Histoire du gardien de la paix

 

Julie Cecchi

 

Genève, 16 septembre. Début d’après-midi

 

Voilà bientôt trois heures que j’attends sur la table où m’a laissé Jade. Personne n’a osé poser son regard sur moi, pas même le serveur qui est pourtant censé débarrasser la table. J’y serais pourtant bien allé, moi, au chaud. Peut-être se dit-il que la personne qui m’a oublié reviendra me chercher. Eh bien, sachez, Monsieur, qu’au bout de quelques heures, ce n’est plus un oubli, mais un abandon. Un abandon… c’est comme ça que Jade a dû se sentir quand Grégoire est parti : abandonnée, trahie, seule. Je m’y connais, moi, en solitude. On aurait pu bien s’entendre. Je sais ce que ça fait de se sentir délaissé, de se faire jeter comme un vieux livre : depuis ma naissance, je ne compte plus les greniers, les caves, les placards sous l’escalier et les remises où l’on m’a rangé sans me demander mon avis. L’Autre, le premier, n’a pas hésité une seule seconde à se débarrasser de moi. Après tout, c’est lui qui a décidé de ne jamais venir me chercher chez ce maudit imprimeur ! Et depuis, c’est la débandade ! Est-ce donc cela, la vie ? Des gens qui n’y entrent que pour en sortir aussi vite ? De brèves apparitions ? Vous croyez qu’on s’intéresse à vous, mais eux, tout ce qui leur importe, c’est eux-mêmes. Et c’est comme ça que tu te retrouves dans un carton À donner, sur le trottoir d’une librairie, puis sur le banc d’une Université, ou encore à une table de café.

Je regarde l’heure sur la montre de la dame assise à deux mètres de moi. 13h25. Bien que les rayons du soleil aient chauffé le support métallique sur lequel je me trouve, le vent d’automne souffle si fort que mes pages se hérissent. On se croirait dans la violente tempête du premier cercle de l’Enfer de Dante. Les rafales font tourner mes pages comme deux danseurs fous sur la piste, lors d’une valse. Alors que j’aperçois vaguement quelqu’un se diriger vers moi, je sens que l’un de mes membres est en train de me lâcher. J’essaie – péniblement – de retenir ma feuille de papier, en utilisant toutes les forces de ma maigre reliure. Je pousse pour essayer de me refermer, mais en vain. Ce petit bout de moi se décolle peu à peu avant de s’arracher complétement et de s’envoler jusqu’aux pieds du parasol d’en face. Aïe.

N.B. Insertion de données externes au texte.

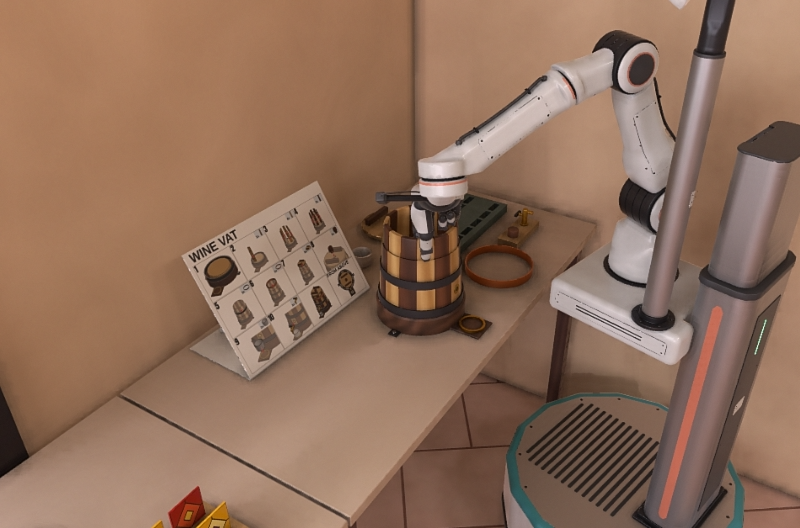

Je vois ma page allongée sur le sol, à moitié morte, telle une feuille d’automne qui quitte brutalement son arbre. Il faut croire que je commence à me faire vieux. Comme elle doit se sentir seule, détachée de sa branche… Seule comme une âme qui se sépare de son corps. Comme l’oiseau qui quitte son nid. Le jeune adulte qui quitte sa maison familiale, ou encore Roméo qui se sépare de Juliette. Grégoire de Jade.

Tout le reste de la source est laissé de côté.